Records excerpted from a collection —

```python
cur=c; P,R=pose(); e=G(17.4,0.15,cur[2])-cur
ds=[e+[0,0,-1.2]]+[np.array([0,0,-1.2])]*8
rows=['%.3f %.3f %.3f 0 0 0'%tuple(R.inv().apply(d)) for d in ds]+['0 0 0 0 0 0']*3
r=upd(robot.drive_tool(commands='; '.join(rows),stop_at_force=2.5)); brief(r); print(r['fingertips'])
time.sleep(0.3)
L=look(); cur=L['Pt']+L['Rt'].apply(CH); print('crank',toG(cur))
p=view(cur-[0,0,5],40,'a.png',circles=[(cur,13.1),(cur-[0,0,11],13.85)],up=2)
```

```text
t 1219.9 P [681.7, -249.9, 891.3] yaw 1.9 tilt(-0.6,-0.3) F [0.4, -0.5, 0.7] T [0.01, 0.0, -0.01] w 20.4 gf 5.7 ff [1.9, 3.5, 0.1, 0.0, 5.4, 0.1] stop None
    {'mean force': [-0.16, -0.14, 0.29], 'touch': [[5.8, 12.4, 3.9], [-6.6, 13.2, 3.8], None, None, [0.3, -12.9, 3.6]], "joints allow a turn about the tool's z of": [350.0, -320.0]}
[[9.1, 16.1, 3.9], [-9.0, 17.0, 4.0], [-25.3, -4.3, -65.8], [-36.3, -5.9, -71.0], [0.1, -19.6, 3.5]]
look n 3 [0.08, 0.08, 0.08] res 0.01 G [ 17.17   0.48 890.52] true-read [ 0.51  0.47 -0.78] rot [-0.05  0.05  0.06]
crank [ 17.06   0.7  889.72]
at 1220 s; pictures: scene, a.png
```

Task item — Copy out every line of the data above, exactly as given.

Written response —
```python
cur=c; P,R=pose(); e=G(17.4,0.15,cur[2])-cur
ds=[e+[0,0,-1.2]]+[np.array([0,0,-1.2])]*8
rows=['%.3f %.3f %.3f 0 0 0'%tuple(R.inv().apply(d)) for d in ds]+['0 0 0 0 0 0']*3
r=upd(robot.drive_tool(commands='; '.join(rows),stop_at_force=2.5)); brief(r); print(r['fingertips'])
time.sleep(0.3)
L=look(); cur=L['Pt']+L['Rt'].apply(CH); print('crank',toG(cur))
p=view(cur-[0,0,5],40,'a.png',circles=[(cur,13.1),(cur-[0,0,11],13.85)],up=2)
```

```text
t 1219.9 P [681.7, -249.9, 891.3] yaw 1.9 tilt(-0.6,-0.3) F [0.4, -0.5, 0.7] T [0.01, 0.0, -0.01] w 20.4 gf 5.7 ff [1.9, 3.5, 0.1, 0.0, 5.4, 0.1] stop None
    {'mean force': [-0.16, -0.14, 0.29], 'touch': [[5.8, 12.4, 3.9], [-6.6, 13.2, 3.8], None, None, [0.3, -12.9, 3.6]], "joints allow a turn about the tool's z of": [350.0, -320.0]}
[[9.1, 16.1, 3.9], [-9.0, 17.0, 4.0], [-25.3, -4.3, -65.8], [-36.3, -5.9, -71.0], [0.1, -19.6, 3.5]]
look n 3 [0.08, 0.08, 0.08] res 0.01 G [ 17.17   0.48 890.52] true-read [ 0.51  0.47 -0.78] rot [-0.05  0.05  0.06]
crank [ 17.06   0.7  889.72]
at 1220 s; pictures: scene, a.png
```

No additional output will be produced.